KDM4D expression is up-regulated during HSC activation. (a) Schematic of human histone H3 methyltransferases and demethylases. (b) Representative bright field images of C57BL/6J mouse primary HSCs on D1 and D7 (left panel). Relative mRNA expression levels of H3 methyltransferases and demethylases in primary HSCs (D7/D1) of C57BL/6J mouse (right panel). ND, not determined. (c) Cellular immunofluorescence staining of KDM4D and α-SMA in primary HSCs of C57BL/6J mice on day 1, 4, and 7. Scale bar, 25 μm. (d, e) The mRNA and protein expression level of Kdm4d and Acta2 in primary HSCs of the C57BL/6J mice on day 1, 4, and 7. (f) The nuclear KDM4D protein level in primary HSCs of the C57BL/6J mice on day 1, 4, and 7. Data were presented as mean ± SD, *p < .05, **p < .01, ***p < .001.
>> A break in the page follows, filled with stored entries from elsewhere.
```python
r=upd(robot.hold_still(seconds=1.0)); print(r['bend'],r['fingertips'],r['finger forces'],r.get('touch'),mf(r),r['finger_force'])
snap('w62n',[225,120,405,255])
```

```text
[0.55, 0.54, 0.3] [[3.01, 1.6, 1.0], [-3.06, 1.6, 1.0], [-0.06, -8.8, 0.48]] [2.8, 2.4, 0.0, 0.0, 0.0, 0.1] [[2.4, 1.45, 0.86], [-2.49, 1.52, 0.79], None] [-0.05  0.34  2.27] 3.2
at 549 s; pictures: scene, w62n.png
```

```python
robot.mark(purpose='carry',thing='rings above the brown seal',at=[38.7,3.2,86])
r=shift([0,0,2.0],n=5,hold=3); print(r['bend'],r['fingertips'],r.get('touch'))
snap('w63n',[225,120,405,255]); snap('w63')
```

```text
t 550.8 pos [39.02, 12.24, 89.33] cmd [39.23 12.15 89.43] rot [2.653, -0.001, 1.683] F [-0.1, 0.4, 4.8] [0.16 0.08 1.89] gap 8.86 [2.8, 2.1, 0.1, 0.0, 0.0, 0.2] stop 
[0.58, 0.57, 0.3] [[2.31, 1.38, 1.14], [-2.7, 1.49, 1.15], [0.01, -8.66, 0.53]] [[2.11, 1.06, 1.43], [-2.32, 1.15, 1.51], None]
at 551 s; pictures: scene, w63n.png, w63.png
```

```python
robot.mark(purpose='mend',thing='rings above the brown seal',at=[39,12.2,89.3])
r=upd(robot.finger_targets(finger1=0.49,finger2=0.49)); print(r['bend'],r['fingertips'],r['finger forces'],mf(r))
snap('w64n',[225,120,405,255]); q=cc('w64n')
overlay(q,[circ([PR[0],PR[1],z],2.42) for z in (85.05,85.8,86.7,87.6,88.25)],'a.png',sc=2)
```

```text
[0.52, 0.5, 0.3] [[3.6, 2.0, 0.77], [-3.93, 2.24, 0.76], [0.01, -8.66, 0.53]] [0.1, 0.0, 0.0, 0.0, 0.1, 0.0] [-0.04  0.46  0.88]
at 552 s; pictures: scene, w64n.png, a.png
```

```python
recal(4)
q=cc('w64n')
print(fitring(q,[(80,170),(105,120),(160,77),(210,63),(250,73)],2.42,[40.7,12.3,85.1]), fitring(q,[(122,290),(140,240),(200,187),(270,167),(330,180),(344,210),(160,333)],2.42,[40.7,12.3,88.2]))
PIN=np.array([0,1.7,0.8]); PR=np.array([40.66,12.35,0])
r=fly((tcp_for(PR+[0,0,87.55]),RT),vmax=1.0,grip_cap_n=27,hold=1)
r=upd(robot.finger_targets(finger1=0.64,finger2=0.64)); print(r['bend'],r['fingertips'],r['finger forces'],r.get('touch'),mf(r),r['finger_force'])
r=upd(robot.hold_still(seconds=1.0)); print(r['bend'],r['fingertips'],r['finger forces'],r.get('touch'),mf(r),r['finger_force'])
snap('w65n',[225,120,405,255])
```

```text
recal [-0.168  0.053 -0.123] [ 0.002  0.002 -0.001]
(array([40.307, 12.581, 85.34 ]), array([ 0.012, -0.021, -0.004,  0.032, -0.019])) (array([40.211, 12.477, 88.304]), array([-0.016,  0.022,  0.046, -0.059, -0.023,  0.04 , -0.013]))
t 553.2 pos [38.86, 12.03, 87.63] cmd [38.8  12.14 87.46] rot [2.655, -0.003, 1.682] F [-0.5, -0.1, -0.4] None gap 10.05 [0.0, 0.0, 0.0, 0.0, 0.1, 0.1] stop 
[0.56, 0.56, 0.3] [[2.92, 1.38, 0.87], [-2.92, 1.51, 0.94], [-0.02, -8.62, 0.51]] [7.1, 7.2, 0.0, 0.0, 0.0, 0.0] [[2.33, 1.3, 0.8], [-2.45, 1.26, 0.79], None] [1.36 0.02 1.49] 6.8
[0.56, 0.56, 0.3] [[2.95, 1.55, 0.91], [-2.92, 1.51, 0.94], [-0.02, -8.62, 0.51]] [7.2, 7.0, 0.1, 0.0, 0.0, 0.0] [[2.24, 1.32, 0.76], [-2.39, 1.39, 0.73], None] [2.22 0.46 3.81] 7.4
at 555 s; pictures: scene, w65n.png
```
3.2. KDM4D expression is up-regulated during biliary and non-biliary fibrogenesis
To further validate the expression pattern of KDM4D in liver fibrogenesis, biliary and non-biliary murine models induced by CCl4 (left), TAA (middle), and BDL (right) were generated (Fig. 2a). Repeated CCl4 and TAA administration led to robust and progressive scarring, characterized histologically as significantly pericentral fibrosis, while BDL contributed to biliary fibrosis. As shown in Fig. 2a, compared with their control liver sections, the fibrotic liver tissues had larger fibrotic areas (H&E and α-SMA staining), and severer collagen deposition (Sirius Red and Masson staining), respectively. As expected, IHC revealed that KDM4D, which was hardly detectable in non-fibrotic healthy livers, was strongly expressed after BDL operation or consecutive CCl4/TAA injection (Fig. 2a). The intense immunoreactivity of KDM4D in the fibrotic areas was widely observed in all the three animal models indicate of a common expression profile of KDM4D in both parenchymal and biliary fibrosis. Furthermore, RNA was isolated from primary HSCs from CCl4/TAA/oil or BDL/sham animal livers and we found that Kdm4d was commonly and highly expressed during liver fibrogenesis (Fig. 2b-d), implying the restricted expression of KDM4D in myofibroblast-like cells in liver fibrosis.
Fig. 2.
KDM4D is up-regulated during biliary and non-biliary fibrogenesis. (a) Representative images of H&E, Sirius red, Masson's trichrome staining, α-SMA, and KDM4D staining in liver tissues from CCl4-induced C57BL/6J mice, TAA-induced SD rat, and BDL-induced C57BL/6J mice as well as their corresponding counterparts. Scale bar, 200 μm for H&E, Sirius red, and Masson's trichrome staining; 100 μm for α-SMA and KDM4D staining. (b–d) Real-time qPCR and western blotting analysis of Kdm4d mRNA and protein level in quiescent or activated HSCs isolated from CCl4/TAA/BDL/Control animal livers. Data were presented as mean ± SD, *p < .05, and **p < .01.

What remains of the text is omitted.